Auch die Sportartikel für den Grasgarten oder das Bad sind noch wenig gefragt. Tennisschläger, Bälle, Pfeil und Bogen oder die verschiedensten Taucherausrüstungen lagern in den Räumen der diversen Geschäfte. Die vielfältigen Gebrauchsgegenstände für Campingfreunde und Faltboote warten ebenfalls auf Käufer. „Wir verzeichnen einen Rückgang zwischen 20 und 30 Prozent des Umsatzes im Vergleich zum Frühjahr 1964“, sagt der Inhaber des Sportgeschäfts und fügt selbstironisch hinzu: „Die Wasserski sind jedoch fast alle verkauft.“

Eine originelle Feststellung hat ein hiesiges Kaufhaus gemacht. „Unsere Sommerwaren liegen zwar immer noch auf, dafür aber floriert das Geschäft in der Lebensmittelabteilung, weil die Kunden sich statt der Kleider mehr zum Essen kaufen.“ Keinen Bikini also fürs Bad, sondern zwei Wurst fürs Brot, heißt hier die Parole.

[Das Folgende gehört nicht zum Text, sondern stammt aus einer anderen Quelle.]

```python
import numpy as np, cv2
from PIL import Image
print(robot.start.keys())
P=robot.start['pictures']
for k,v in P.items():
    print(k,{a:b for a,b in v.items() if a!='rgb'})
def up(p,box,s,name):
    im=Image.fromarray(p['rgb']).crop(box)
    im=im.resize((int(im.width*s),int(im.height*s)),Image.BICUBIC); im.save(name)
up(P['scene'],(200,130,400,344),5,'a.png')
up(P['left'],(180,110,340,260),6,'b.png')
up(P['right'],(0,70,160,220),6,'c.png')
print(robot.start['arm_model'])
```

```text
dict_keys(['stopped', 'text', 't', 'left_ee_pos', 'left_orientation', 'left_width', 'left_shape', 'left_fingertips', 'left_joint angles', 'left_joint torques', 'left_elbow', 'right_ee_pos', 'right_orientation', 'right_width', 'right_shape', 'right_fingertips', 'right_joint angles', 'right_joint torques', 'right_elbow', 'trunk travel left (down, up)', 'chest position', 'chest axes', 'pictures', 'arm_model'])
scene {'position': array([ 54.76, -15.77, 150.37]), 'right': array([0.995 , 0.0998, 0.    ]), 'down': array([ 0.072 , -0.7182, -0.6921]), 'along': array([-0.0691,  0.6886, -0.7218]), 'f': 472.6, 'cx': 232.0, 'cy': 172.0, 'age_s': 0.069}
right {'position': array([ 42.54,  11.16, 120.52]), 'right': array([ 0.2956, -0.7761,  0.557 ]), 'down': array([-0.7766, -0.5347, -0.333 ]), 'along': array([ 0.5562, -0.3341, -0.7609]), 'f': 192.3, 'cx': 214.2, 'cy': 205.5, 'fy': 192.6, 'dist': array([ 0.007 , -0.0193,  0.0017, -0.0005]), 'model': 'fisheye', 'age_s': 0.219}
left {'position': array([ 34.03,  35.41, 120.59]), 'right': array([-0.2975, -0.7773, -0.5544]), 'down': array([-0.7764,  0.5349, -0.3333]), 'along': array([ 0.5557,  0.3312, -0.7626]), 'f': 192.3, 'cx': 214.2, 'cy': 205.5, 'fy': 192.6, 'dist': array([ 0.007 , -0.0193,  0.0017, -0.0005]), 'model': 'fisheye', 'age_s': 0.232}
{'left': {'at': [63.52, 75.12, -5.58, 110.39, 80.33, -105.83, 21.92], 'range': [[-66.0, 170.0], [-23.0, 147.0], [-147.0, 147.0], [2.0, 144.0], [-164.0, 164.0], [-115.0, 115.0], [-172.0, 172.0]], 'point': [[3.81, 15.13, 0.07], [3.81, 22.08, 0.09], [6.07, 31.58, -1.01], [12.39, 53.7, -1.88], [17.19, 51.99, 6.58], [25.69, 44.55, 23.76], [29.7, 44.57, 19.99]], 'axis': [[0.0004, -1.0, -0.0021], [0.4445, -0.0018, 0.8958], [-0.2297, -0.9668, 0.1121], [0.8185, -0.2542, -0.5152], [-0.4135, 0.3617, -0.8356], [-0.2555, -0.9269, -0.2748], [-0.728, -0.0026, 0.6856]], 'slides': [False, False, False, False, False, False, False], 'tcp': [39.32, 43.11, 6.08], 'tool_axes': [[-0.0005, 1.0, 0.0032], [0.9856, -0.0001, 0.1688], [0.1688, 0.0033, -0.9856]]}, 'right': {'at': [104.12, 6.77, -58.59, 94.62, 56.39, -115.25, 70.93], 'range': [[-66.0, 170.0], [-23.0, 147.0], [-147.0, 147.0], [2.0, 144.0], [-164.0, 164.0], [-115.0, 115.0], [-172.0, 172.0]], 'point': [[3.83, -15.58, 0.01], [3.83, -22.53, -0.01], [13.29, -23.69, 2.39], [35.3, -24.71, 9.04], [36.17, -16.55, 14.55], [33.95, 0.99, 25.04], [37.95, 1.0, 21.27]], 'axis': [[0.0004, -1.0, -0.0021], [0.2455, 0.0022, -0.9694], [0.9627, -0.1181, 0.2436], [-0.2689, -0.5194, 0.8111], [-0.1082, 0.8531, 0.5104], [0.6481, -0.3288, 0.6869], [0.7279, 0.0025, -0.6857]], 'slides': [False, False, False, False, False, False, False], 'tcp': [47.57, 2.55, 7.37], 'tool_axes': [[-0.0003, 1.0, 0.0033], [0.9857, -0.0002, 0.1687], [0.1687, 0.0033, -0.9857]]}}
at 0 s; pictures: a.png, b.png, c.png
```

Ein Klagelied wissen die Besitzer von Ausflugsgaststätten anzustimmen. Die Lokale an der Peripherie Nürnbergs, die zum Großteil auf die Sonnenhungrigen angewiesen sind, sitzen wegen der Nässe auf dem Trockenen. An regnerischen Wochentagen verzeichnen diese Wirte einen hundertprozentigen Verlust. Ein Berufszweig kann sich hingegen an der kühlen Witterung erwärmen: die Kohlen- und Heizöllieferanten. Tag und Nacht sind die Heizungen der Haushalte eingeschaltet.

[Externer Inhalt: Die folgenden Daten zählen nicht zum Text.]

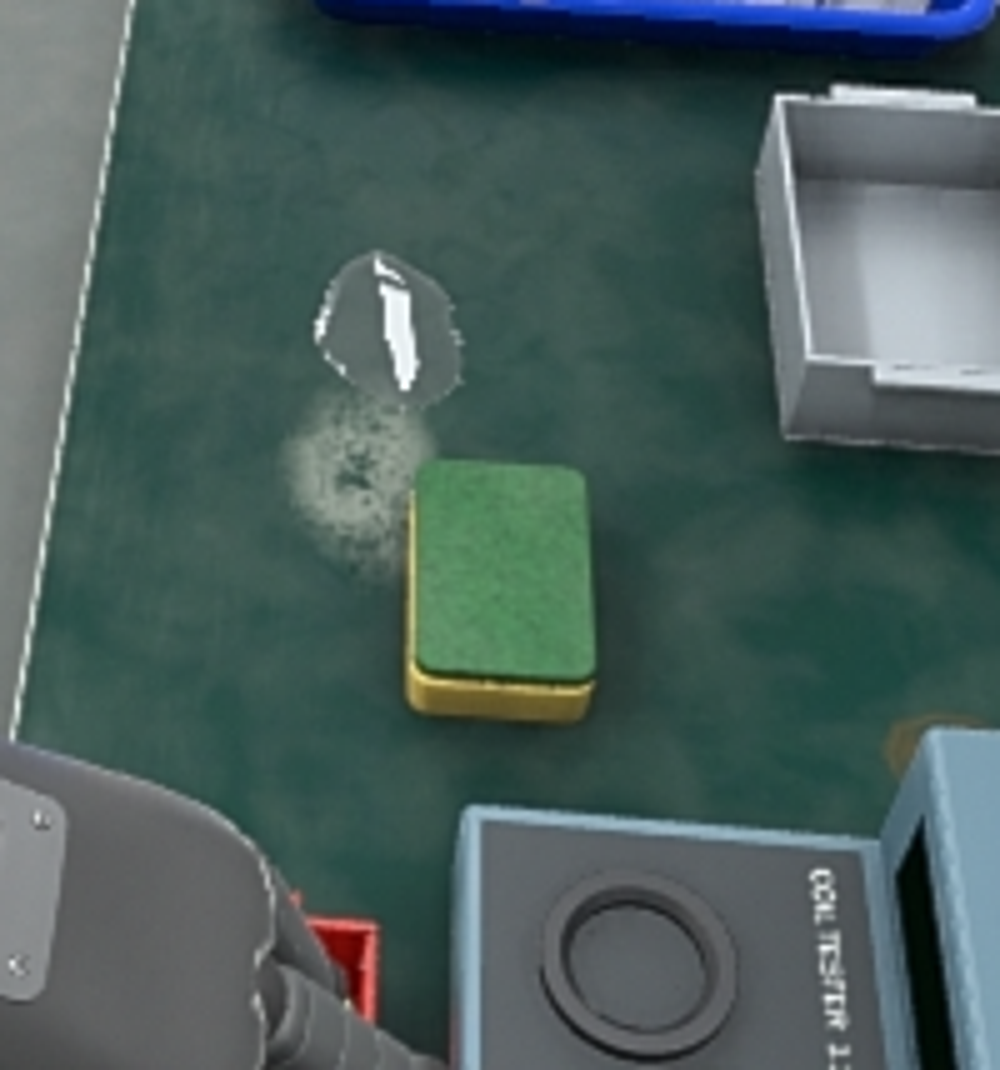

Die Brennstoffhändler arbeiten auf Hochtouren. „Einmal wird wegen der Sommerpreise verstärkt gekauft und zum anderen wegen der Kälte“, geben sie zu. Ob die Wetterfrösche endlich nach oben klettern? Anzeichen dafür sollen vorhanden sein, meinen die Meteorologen. „Es kann doch nicht dauernd weiterregnen.“ Vielleicht scheint sogar am Wochenende die Sonne, erklärt Dr. Georg Bauer vom Wetteramt. Hoffentlich ist das dann nicht nur ein „Strahl auf den nassen Stein“.